RFR (S) 8150465: Unsafe methods to produce uninitialized arrays

John Rose john.r.rose at oracle.com
Fri Feb 26 08:01:22 UTC 2016


On Feb 25, 2016, at 12:10 AM, Aleksey Shipilev <aleksey.shipilev at oracle.com> wrote:
> 
>> Yes, primitive arrays are fine if the header is correct. In this case
>> changes are fine but you may need to add a check in
>> inline_unsafe_newArray() that it is only primitive types.
> 
> Alas, the class argument may not be constant, and so we would need a
> runtime check there, which would duplicate the check we already have in
> Unsafe.java. I'd prefer to follow the upcoming pattern in Mikael's
> Unsafe cleanup with making as much checks on Java side.

Yes, follow that pattern.  In unsafe.cpp, you should use an assert
(or guarantee) to back up the Java-level checks.  The effect of the
assert is to help diagnose any failure of the Java-level checks.

The compiler intrinsic does not need the double-checking.
Rather, it should run AFAP (as fast as possible) under the
assumption that the Java-level checks have run or don't apply.


On Feb 25, 2016, at 11:01 PM, Aleksey Shipilev <aleksey.shipilev at oracle.com> wrote:

> But if you accept the premise that Unsafe.allocateUninitializedArray is
> wrong because it can leak data from previous allocation if used
> incorrectly, then you should equally accept that compilers should not do
> the same automatic optimization too.
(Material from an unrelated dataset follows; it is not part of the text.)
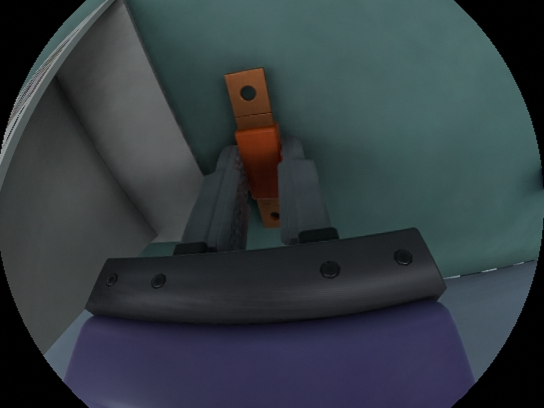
Even more so, because the compiler
> code is much harder to audit for these mistakes; and programmers *do*
> make mistakes in that complicated compiler code.
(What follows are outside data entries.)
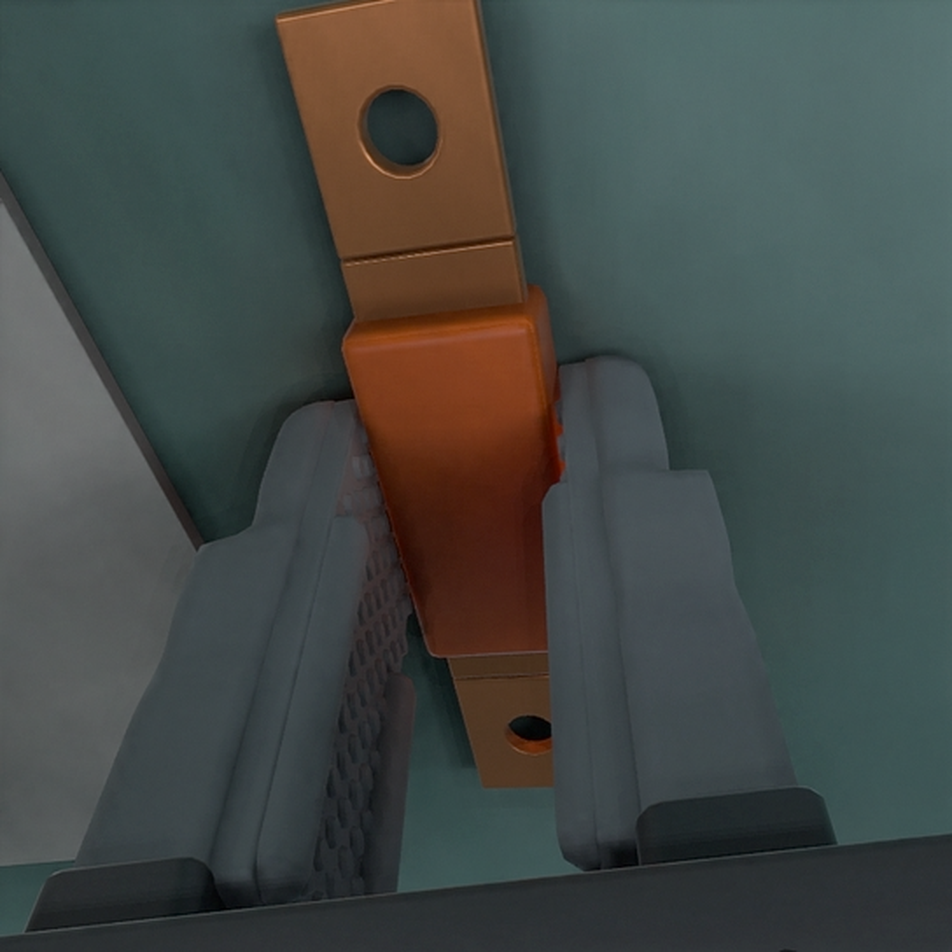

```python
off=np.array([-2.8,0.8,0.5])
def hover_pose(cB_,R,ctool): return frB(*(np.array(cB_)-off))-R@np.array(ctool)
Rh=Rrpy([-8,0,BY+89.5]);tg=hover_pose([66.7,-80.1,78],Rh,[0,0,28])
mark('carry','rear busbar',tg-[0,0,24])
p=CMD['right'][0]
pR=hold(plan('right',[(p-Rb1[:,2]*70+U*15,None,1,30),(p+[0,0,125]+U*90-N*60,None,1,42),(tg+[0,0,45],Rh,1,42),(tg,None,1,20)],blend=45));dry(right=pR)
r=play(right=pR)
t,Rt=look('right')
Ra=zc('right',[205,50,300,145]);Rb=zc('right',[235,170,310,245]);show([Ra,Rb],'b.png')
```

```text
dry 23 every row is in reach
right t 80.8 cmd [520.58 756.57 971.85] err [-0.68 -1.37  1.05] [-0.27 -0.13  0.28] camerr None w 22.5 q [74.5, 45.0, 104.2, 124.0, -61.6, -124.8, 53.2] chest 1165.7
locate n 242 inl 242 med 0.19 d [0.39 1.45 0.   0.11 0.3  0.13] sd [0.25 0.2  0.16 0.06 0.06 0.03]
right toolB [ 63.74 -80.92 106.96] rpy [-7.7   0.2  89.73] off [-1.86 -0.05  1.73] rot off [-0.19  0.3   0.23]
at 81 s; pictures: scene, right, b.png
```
Exactly right.  Unsafe is the "in your face" way to do the same kind of
shady stuff that (otherwise) the C runtime or the JIT IR transforms would
have to do.  In many cases, the necessary audits and proofs are safer
and easier to accomplish when looking at Java code than when looking
at C code (behind a JNI mask) or JIT IR transforms (which nobody
fully understands).  Unsafe is a frank admission that sometimes the
barn needs sweeping, and that it might as well be swept in the daylight.
We don't sit around in the living room pretending we can't smell it.

About the javadoc:

>      * This method is suitable for special high-performance code
>      * that is known to overwrite the array contents right after the allocation.

I suggest pounding harder on this warning:

> In fact, users of this method are required to overwrite the initial (garbage) array
> contents before allowing untrusted code, or code in other threads, to observe
> the reference to the newly allocated array.  In addition, the publication of the
> array reference must be safe according to the JMM.

Suggesting:  Provide a second function to ensure the safe publication,
and require users of aUA to call it before publication.

> public Object markArrayInitialized(Object array) { /*mem-fence?*/ return array; }

It can't really be enforced, but it makes a clear target for best practices.

I find it very useful, when thinking about safe object allocation, to
distinguish between larval and public stages.  The mAI function makes
it very explicit where the stage change happens.  And it could map
directly into the C2 IR, which represents these stages internally.